“Inside every cynical person, there is a disappointed idealist.” --George Carlin
I have seen beauty. I have seen people give without hesitation. I have looked on when people performed selfless acts for another. Tears come to me when the memories drift back. And I let the emotions go. I wipe away any tears and I blow my nose. Then I see the decline of our western civilization, Spheeris-style. I hear ‘Johnny Hit and Run Pauline’; I know where I am.
Nobody wakes up one morning and says, “Today I will become a cynic.” We come to this state of being from experiences that left us emotionally disfigured. I have my scars from years of being stubborn. I acted persistently upon a belief most people will take action to ease the suffering of others, even someone outside of their “family” or “group”. I truly believed most people would act with true compassion once they saw suffering.

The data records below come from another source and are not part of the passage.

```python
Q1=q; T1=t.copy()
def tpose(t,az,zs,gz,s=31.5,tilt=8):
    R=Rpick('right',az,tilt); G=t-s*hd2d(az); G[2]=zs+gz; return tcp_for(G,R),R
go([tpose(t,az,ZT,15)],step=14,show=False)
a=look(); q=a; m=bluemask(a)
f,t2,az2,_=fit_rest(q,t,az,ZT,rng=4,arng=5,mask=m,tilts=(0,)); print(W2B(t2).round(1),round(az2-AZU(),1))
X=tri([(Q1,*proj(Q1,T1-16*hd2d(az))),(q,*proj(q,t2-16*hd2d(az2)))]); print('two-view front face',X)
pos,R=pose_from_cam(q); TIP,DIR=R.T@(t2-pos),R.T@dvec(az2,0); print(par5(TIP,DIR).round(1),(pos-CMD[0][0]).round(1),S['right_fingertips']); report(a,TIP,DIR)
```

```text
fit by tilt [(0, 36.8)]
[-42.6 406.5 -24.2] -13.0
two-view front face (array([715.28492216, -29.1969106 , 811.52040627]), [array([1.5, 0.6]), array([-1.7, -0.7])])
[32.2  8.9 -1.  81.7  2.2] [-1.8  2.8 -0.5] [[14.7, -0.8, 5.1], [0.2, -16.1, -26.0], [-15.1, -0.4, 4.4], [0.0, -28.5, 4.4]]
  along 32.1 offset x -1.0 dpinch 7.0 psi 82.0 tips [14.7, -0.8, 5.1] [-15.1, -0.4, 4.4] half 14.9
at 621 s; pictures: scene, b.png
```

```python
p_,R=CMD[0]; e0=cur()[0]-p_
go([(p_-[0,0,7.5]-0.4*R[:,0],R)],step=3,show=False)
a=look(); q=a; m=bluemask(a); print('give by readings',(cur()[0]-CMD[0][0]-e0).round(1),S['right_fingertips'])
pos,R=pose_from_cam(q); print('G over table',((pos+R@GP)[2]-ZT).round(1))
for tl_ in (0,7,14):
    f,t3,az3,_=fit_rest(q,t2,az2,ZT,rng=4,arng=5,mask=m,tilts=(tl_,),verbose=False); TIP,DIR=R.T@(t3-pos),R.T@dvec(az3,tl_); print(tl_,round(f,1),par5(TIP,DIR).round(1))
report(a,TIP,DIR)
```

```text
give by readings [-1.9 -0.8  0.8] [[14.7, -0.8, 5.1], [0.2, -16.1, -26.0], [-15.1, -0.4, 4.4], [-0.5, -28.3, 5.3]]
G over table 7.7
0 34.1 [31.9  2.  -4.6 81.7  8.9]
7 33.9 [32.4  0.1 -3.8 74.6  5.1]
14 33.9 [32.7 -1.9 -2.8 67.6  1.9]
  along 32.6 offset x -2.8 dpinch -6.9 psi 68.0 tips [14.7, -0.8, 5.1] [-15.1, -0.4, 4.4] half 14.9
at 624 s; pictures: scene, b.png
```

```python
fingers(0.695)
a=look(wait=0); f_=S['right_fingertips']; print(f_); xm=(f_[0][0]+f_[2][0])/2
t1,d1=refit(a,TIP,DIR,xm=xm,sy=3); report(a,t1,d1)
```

At the very least, people would not take action to prey upon a weakened soul and hurt it further. But most people do prey. And they will do harm. We all know someone who has used excuses (an addiction, imperfect parents) to validate the harm they inflict upon others and us. Their actions say, “My need for self-gratification is paramount to anyone and anything.” Tears come to me when painful memories drift back. Then I let the emotions go. I wipe away any tears and I blow my nose. I see once again people give without hesitation. I see beauty and know where I am.